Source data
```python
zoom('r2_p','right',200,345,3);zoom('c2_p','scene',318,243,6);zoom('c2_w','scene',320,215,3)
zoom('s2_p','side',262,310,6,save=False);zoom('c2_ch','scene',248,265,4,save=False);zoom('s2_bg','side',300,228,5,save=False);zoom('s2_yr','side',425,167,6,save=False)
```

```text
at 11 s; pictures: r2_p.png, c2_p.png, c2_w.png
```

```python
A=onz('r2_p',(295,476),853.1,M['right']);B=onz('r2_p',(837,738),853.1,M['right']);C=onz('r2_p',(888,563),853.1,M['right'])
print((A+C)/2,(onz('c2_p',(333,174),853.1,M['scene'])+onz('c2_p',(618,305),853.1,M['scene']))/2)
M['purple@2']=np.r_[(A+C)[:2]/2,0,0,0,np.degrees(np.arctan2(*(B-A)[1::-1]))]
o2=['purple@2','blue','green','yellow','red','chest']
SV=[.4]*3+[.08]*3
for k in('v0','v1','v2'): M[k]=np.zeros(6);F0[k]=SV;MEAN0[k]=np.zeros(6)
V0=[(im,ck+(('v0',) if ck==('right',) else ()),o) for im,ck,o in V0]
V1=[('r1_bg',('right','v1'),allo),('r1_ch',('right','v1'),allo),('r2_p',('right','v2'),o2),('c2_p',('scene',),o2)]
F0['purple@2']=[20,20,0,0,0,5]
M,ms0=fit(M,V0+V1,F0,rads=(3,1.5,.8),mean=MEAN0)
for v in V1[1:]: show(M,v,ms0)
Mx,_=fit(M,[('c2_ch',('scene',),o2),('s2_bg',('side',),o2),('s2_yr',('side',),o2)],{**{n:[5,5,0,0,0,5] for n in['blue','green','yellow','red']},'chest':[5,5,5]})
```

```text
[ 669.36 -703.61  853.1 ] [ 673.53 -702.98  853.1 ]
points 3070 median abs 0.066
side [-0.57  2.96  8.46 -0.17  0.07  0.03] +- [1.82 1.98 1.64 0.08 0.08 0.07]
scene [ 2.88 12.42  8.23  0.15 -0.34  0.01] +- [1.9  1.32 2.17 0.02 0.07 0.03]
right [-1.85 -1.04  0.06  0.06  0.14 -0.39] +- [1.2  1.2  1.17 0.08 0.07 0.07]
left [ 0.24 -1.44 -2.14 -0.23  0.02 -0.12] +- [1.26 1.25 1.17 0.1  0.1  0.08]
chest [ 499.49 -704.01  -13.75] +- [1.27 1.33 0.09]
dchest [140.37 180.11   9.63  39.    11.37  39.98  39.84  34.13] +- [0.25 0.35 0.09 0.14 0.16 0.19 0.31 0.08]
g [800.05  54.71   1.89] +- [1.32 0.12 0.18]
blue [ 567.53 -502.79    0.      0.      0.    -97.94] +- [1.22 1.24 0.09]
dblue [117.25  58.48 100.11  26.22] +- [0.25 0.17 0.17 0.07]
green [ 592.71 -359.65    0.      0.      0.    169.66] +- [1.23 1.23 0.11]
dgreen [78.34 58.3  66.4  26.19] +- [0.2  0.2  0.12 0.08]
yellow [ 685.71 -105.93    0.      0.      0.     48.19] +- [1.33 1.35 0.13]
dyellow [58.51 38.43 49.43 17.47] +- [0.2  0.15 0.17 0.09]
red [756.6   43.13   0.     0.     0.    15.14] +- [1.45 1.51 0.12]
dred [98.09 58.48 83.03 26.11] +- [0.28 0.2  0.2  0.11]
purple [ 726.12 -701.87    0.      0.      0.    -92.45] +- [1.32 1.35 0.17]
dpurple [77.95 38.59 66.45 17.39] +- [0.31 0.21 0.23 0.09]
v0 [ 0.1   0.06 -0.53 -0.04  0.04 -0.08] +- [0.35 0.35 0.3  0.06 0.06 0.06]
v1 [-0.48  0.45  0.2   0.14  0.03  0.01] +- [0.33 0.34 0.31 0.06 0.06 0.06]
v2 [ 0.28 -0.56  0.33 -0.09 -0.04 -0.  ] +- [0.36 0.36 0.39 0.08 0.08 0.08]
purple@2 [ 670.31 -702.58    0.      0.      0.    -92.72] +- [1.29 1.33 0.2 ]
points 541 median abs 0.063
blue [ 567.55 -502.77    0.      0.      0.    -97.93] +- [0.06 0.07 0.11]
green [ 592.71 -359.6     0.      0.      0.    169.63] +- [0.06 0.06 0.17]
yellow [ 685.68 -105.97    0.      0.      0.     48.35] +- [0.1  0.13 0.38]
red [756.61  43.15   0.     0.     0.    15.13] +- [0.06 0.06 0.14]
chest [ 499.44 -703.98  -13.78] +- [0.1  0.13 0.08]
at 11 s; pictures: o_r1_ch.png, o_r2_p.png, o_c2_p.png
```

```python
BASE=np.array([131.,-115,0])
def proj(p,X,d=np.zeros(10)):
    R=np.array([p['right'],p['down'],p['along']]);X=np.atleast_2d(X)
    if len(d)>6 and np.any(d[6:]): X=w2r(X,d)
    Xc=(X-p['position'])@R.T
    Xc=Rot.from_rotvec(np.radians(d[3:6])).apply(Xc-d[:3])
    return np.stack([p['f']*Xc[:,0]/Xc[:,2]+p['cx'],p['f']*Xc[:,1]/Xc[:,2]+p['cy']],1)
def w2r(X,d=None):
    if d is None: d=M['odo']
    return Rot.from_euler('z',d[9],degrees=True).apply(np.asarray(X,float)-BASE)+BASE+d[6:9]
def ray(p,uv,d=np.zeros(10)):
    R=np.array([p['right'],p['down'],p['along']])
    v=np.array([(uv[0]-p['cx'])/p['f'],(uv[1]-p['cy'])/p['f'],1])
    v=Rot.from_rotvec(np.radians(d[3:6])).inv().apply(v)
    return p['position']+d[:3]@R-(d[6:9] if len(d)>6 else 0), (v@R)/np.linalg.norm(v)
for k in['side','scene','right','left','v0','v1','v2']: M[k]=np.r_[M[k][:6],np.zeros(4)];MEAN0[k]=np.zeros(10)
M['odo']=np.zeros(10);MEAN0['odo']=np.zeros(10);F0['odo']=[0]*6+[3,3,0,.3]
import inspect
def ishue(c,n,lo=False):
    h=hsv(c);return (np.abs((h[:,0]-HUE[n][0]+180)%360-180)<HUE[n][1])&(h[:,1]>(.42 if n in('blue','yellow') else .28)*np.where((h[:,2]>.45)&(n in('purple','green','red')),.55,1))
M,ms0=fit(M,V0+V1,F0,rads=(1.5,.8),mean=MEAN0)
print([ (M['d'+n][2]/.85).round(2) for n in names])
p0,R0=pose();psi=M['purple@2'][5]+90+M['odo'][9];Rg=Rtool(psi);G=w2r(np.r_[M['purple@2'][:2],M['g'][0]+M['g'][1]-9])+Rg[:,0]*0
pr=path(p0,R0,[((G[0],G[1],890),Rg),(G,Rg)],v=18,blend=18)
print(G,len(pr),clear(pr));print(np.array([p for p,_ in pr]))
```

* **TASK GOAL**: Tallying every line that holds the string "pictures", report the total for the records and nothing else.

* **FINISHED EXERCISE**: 2